Tuesday, November 9, 2010

Dyeing with rust

I first saw fabric dyed with rust on the cover of Belle Armoire, September/October 2007. (Maureen Cox's stunning aqua-and-rust duster can be seen here.) I've thought about playing with rust over the years, but I finally got around to it last week.

It's a very simple process. Wash the fabric, apply a mixture of vinegar and water, then add your rusty objects and let it dry. Wash the fabric again, dry or iron, and voila! Rusty fabric!

It's usually recommended that you do this process outdoors because of the odor and the mess. However, I thought I'd try dyeing a small batch of fabric in my basement, where I could keep it away from kid and cats.

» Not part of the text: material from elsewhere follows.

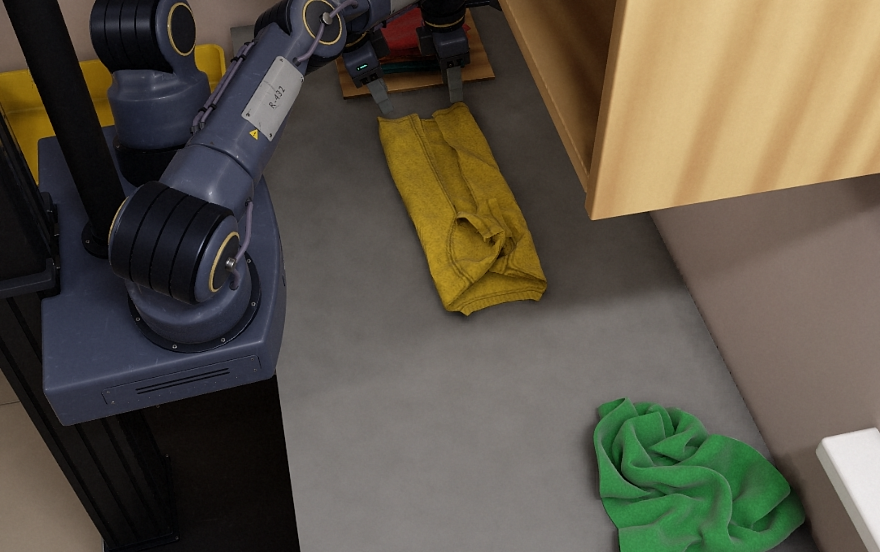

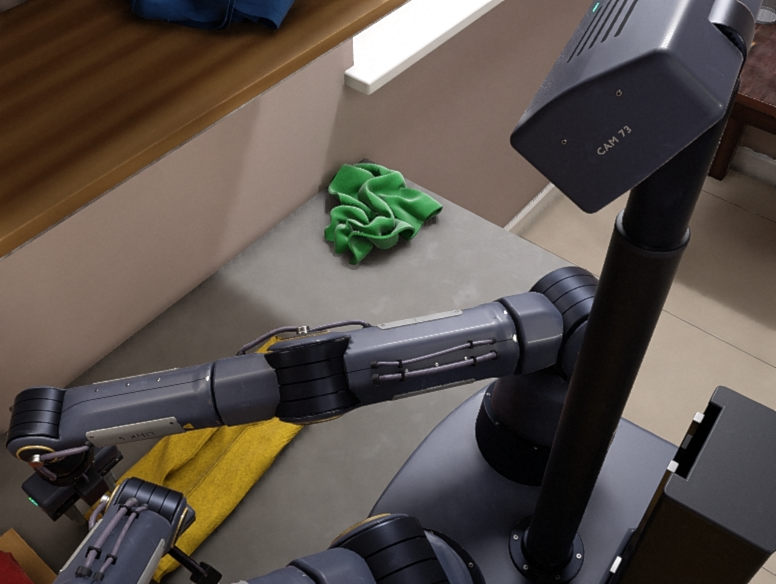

First step: dig out my rusty object collection. Doesn't everybody have rusty stuff laying around the house?! Oh yes, not everyone is a packrat like me. If you don't have any rusty things around, you can easily create them by soaking iron or steel objects in some vinegar and water for a while, outdoors. Or go on a scavenger hunt into a garage, junk yard, barn, estate sale . . .

Rusty stuff for dyeing

I chose to use bottle caps. I have lots, and I thought I'd make a simple pattern with them. I decided to sew them onto a 9" x 12" piece of white muslin.

Rusty bottlecaps sewn on fabric

I pinned a second piece of muslin on top of the first piece, reasoning that the rusty bottle caps could easily do double duty. I figured the pins would rust, too, adding extra marks. I carefully wet the fabric and wringed it out a little, then placed it in a plastic container and soaked it in white vinegar for a minute. Wringing the fabric out again, I then spread it out in an extra-large ziplock bag, and placed it on a high basement shelf. I didn't seal the bag, wanting the fabric to air-dry slowly.

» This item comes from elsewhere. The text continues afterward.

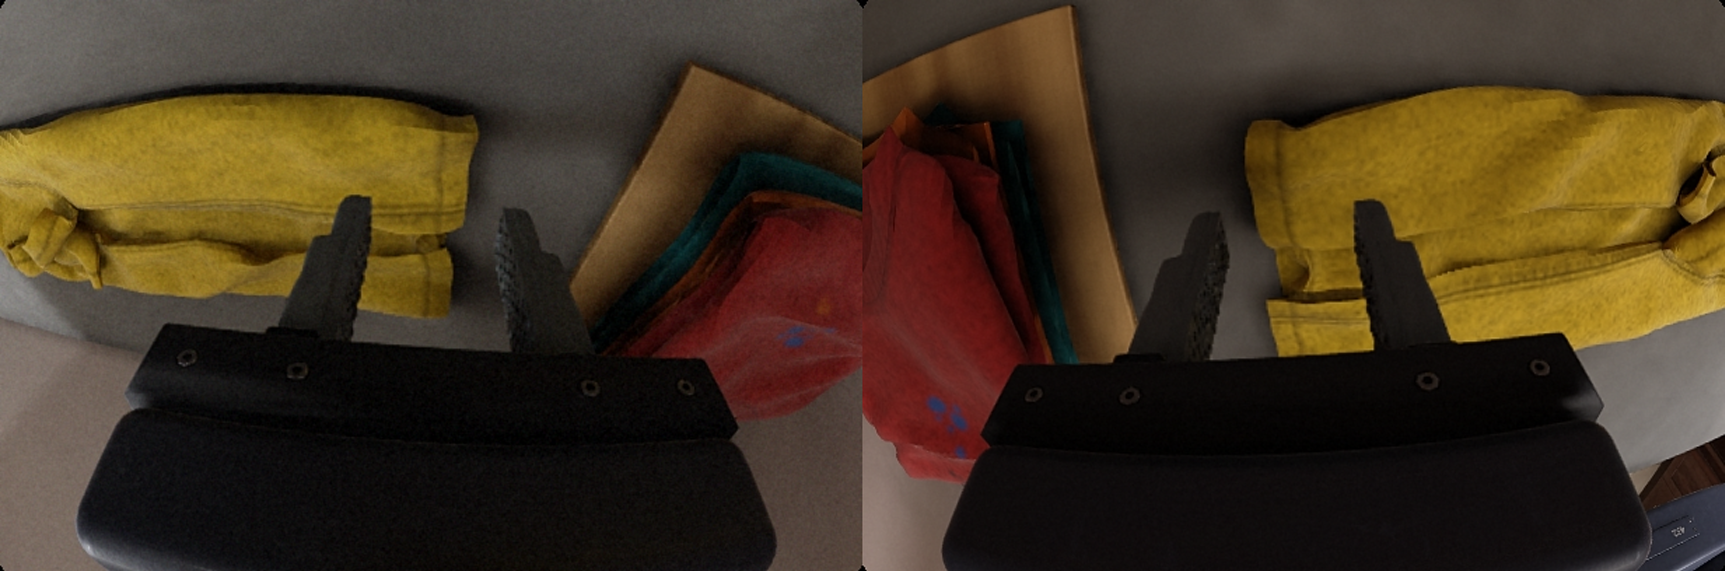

Rusting fabric in ziplock bag

The rust formed pretty quickly.

Rusting bottlecaps on fabric (in process)

After a day, I took the fabric out of the bag so that it would dry faster. I noticed that some of the bottle caps weren't getting any rust onto the fabric, because the fabric wasn't firmly touching them. I placed some glass jars and plastic containers on top of the fabric, and that seemed to help. (Next time, I'm going to try placing bags of rice or sand on top, to create better contact.)

Once the fabric dried, I pulled out the pins (very tough to do!), then cut the sewing thread and removed the bottle caps. I washed the fabric in hot water and put it in the dryer.

Rusted bottlecap fabric

Each bottle cap left a unique imprint. The fabric was wet enough that the rust migrated, so a lot of the fabric ended up at least a little orange-brown.

Rusted bottlecap fabric (close-up)

I wonder what I'll do with it now?

1 comment:

Lisa Gallup said...

Awesome! That fabric would make fabulous couch pillows I think!